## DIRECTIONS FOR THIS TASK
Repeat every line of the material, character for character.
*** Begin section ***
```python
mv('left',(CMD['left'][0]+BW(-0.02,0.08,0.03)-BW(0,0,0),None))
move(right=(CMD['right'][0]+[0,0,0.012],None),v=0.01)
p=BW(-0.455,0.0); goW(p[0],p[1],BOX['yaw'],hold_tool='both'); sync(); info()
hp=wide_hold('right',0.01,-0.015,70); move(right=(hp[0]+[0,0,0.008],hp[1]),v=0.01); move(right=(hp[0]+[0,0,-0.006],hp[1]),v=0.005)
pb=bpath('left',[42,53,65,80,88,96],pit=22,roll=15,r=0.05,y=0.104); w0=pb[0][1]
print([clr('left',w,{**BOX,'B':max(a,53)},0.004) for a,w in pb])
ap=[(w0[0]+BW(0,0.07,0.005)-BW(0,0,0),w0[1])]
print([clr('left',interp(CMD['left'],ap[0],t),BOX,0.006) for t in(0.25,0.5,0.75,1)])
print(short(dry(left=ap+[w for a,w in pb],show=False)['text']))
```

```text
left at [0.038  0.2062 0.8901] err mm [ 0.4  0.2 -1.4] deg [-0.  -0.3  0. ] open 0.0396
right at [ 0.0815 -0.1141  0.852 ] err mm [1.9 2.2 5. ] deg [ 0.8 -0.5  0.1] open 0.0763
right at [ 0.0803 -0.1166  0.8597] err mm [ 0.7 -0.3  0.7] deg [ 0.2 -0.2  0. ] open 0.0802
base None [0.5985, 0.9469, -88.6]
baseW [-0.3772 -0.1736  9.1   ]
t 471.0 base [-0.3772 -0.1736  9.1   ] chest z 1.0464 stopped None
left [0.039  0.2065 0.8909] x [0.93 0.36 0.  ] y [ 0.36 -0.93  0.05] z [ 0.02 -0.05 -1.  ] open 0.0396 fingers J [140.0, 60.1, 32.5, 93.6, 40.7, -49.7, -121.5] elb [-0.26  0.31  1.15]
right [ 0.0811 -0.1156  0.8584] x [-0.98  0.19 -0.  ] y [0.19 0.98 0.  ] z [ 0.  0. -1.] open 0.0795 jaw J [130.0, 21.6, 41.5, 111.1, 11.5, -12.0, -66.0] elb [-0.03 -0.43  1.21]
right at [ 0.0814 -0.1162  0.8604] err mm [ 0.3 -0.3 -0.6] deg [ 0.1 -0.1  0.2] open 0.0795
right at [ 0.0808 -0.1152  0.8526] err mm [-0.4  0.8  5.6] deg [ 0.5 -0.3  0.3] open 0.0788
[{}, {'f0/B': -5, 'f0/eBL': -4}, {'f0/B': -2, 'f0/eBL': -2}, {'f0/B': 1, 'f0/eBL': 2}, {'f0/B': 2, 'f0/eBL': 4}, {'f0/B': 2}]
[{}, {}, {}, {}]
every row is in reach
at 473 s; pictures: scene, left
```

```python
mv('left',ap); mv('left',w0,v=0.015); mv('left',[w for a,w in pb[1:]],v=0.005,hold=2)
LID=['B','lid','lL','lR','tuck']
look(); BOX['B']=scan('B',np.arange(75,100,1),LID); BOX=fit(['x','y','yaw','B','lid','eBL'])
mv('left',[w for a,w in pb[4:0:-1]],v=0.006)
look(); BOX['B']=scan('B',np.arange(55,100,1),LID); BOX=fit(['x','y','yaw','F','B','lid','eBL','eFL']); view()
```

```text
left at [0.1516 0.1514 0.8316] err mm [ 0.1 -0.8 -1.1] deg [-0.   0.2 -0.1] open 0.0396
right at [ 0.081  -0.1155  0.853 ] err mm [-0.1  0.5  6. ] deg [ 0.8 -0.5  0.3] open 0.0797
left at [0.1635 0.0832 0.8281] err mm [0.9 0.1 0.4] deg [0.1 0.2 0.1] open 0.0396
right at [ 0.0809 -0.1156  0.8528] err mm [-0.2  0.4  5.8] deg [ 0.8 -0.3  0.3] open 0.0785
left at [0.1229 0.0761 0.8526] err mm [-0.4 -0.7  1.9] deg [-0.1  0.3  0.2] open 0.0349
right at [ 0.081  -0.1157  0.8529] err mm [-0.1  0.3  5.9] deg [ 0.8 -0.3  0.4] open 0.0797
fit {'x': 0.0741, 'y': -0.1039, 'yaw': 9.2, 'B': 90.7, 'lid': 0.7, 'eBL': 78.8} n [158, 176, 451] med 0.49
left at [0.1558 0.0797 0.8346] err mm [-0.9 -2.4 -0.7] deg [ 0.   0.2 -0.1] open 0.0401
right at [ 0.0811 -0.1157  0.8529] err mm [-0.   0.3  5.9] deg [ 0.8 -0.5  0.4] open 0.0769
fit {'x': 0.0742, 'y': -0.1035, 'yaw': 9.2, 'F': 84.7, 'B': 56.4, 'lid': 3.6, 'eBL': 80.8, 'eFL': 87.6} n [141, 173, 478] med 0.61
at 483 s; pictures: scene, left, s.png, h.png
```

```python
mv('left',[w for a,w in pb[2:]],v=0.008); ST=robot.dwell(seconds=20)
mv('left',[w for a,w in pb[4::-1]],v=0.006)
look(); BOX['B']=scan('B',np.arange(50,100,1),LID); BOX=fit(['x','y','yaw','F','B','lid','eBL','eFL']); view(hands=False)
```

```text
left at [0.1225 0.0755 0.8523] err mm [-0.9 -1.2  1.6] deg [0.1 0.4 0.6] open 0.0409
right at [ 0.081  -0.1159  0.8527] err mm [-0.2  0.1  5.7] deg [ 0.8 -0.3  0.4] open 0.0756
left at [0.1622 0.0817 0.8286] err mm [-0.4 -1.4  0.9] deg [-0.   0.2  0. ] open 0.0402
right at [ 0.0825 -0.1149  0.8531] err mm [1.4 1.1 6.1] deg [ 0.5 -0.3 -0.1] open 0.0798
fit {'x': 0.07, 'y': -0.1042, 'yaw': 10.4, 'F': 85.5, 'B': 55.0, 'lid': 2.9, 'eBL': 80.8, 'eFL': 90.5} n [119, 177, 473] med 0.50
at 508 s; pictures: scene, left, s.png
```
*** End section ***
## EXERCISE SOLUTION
```python
mv('left',(CMD['left'][0]+BW(-0.02,0.08,0.03)-BW(0,0,0),None))
move(right=(CMD['right'][0]+[0,0,0.012],None),v=0.01)
p=BW(-0.455,0.0); goW(p[0],p[1],BOX['yaw'],hold_tool='both'); sync(); info()
hp=wide_hold('right',0.01,-0.015,70); move(right=(hp[0]+[0,0,0.008],hp[1]),v=0.01); move(right=(hp[0]+[0,0,-0.006],hp[1]),v=0.005)
pb=bpath('left',[42,53,65,80,88,96],pit=22,roll=15,r=0.05,y=0.104); w0=pb[0][1]
print([clr('left',w,{**BOX,'B':max(a,53)},0.004) for a,w in pb])
ap=[(w0[0]+BW(0,0.07,0.005)-BW(0,0,0),w0[1])]
print([clr('left',interp(CMD['left'],ap[0],t),BOX,0.006) for t in(0.25,0.5,0.75,1)])
print(short(dry(left=ap+[w for a,w in pb],show=False)['text']))
```

```text
left at [0.038  0.2062 0.8901] err mm [ 0.4  0.2 -1.4] deg [-0.  -0.3  0. ] open 0.0396
right at [ 0.0815 -0.1141  0.852 ] err mm [1.9 2.2 5. ] deg [ 0.8 -0.5  0.1] open 0.0763
right at [ 0.0803 -0.1166  0.8597] err mm [ 0.7 -0.3  0.7] deg [ 0.2 -0.2  0. ] open 0.0802
base None [0.5985, 0.9469, -88.6]
baseW [-0.3772 -0.1736  9.1   ]
t 471.0 base [-0.3772 -0.1736  9.1   ] chest z 1.0464 stopped None
left [0.039  0.2065 0.8909] x [0.93 0.36 0.  ] y [ 0.36 -0.93  0.05] z [ 0.02 -0.05 -1.  ] open 0.0396 fingers J [140.0, 60.1, 32.5, 93.6, 40.7, -49.7, -121.5] elb [-0.26  0.31  1.15]
right [ 0.0811 -0.1156  0.8584] x [-0.98  0.19 -0.  ] y [0.19 0.98 0.  ] z [ 0.  0. -1.] open 0.0795 jaw J [130.0, 21.6, 41.5, 111.1, 11.5, -12.0, -66.0] elb [-0.03 -0.43  1.21]
right at [ 0.0814 -0.1162  0.8604] err mm [ 0.3 -0.3 -0.6] deg [ 0.1 -0.1  0.2] open 0.0795
right at [ 0.0808 -0.1152  0.8526] err mm [-0.4  0.8  5.6] deg [ 0.5 -0.3  0.3] open 0.0788
[{}, {'f0/B': -5, 'f0/eBL': -4}, {'f0/B': -2, 'f0/eBL': -2}, {'f0/B': 1, 'f0/eBL': 2}, {'f0/B': 2, 'f0/eBL': 4}, {'f0/B': 2}]
[{}, {}, {}, {}]
every row is in reach
at 473 s; pictures: scene, left
```

```python
mv('left',ap); mv('left',w0,v=0.015); mv('left',[w for a,w in pb[1:]],v=0.005,hold=2)
LID=['B','lid','lL','lR','tuck']
look(); BOX['B']=scan('B',np.arange(75,100,1),LID); BOX=fit(['x','y','yaw','B','lid','eBL'])
mv('left',[w for a,w in pb[4:0:-1]],v=0.006)
look(); BOX['B']=scan('B',np.arange(55,100,1),LID); BOX=fit(['x','y','yaw','F','B','lid','eBL','eFL']); view()
```

```text
left at [0.1516 0.1514 0.8316] err mm [ 0.1 -0.8 -1.1] deg [-0.   0.2 -0.1] open 0.0396
right at [ 0.081  -0.1155  0.853 ] err mm [-0.1  0.5  6. ] deg [ 0.8 -0.5  0.3] open 0.0797
left at [0.1635 0.0832 0.8281] err mm [0.9 0.1 0.4] deg [0.1 0.2 0.1] open 0.0396
right at [ 0.0809 -0.1156  0.8528] err mm [-0.2  0.4  5.8] deg [ 0.8 -0.3  0.3] open 0.0785
left at [0.1229 0.0761 0.8526] err mm [-0.4 -0.7  1.9] deg [-0.1  0.3  0.2] open 0.0349
right at [ 0.081  -0.1157  0.8529] err mm [-0.1  0.3  5.9] deg [ 0.8 -0.3  0.4] open 0.0797
fit {'x': 0.0741, 'y': -0.1039, 'yaw': 9.2, 'B': 90.7, 'lid': 0.7, 'eBL': 78.8} n [158, 176, 451] med 0.49
left at [0.1558 0.0797 0.8346] err mm [-0.9 -2.4 -0.7] deg [ 0.   0.2 -0.1] open 0.0401
right at [ 0.0811 -0.1157  0.8529] err mm [-0.   0.3  5.9] deg [ 0.8 -0.5  0.4] open 0.0769
fit {'x': 0.0742, 'y': -0.1035, 'yaw': 9.2, 'F': 84.7, 'B': 56.4, 'lid': 3.6, 'eBL': 80.8, 'eFL': 87.6} n [141, 173, 478] med 0.61
at 483 s; pictures: scene, left, s.png, h.png
```

```python
mv('left',[w for a,w in pb[2:]],v=0.008); ST=robot.dwell(seconds=20)
mv('left',[w for a,w in pb[4::-1]],v=0.006)
look(); BOX['B']=scan('B',np.arange(50,100,1),LID); BOX=fit(['x','y','yaw','F','B','lid','eBL','eFL']); view(hands=False)
```

```text
left at [0.1225 0.0755 0.8523] err mm [-0.9 -1.2  1.6] deg [0.1 0.4 0.6] open 0.0409
right at [ 0.081  -0.1159  0.8527] err mm [-0.2  0.1  5.7] deg [ 0.8 -0.3  0.4] open 0.0756
left at [0.1622 0.0817 0.8286] err mm [-0.4 -1.4  0.9] deg [-0.   0.2  0. ] open 0.0402
right at [ 0.0825 -0.1149  0.8531] err mm [1.4 1.1 6.1] deg [ 0.5 -0.3 -0.1] open 0.0798
fit {'x': 0.07, 'y': -0.1042, 'yaw': 10.4, 'F': 85.5, 'B': 55.0, 'lid': 2.9, 'eBL': 80.8, 'eFL': 90.5} n [119, 177, 473] med 0.50
at 508 s; pictures: scene, left, s.png
```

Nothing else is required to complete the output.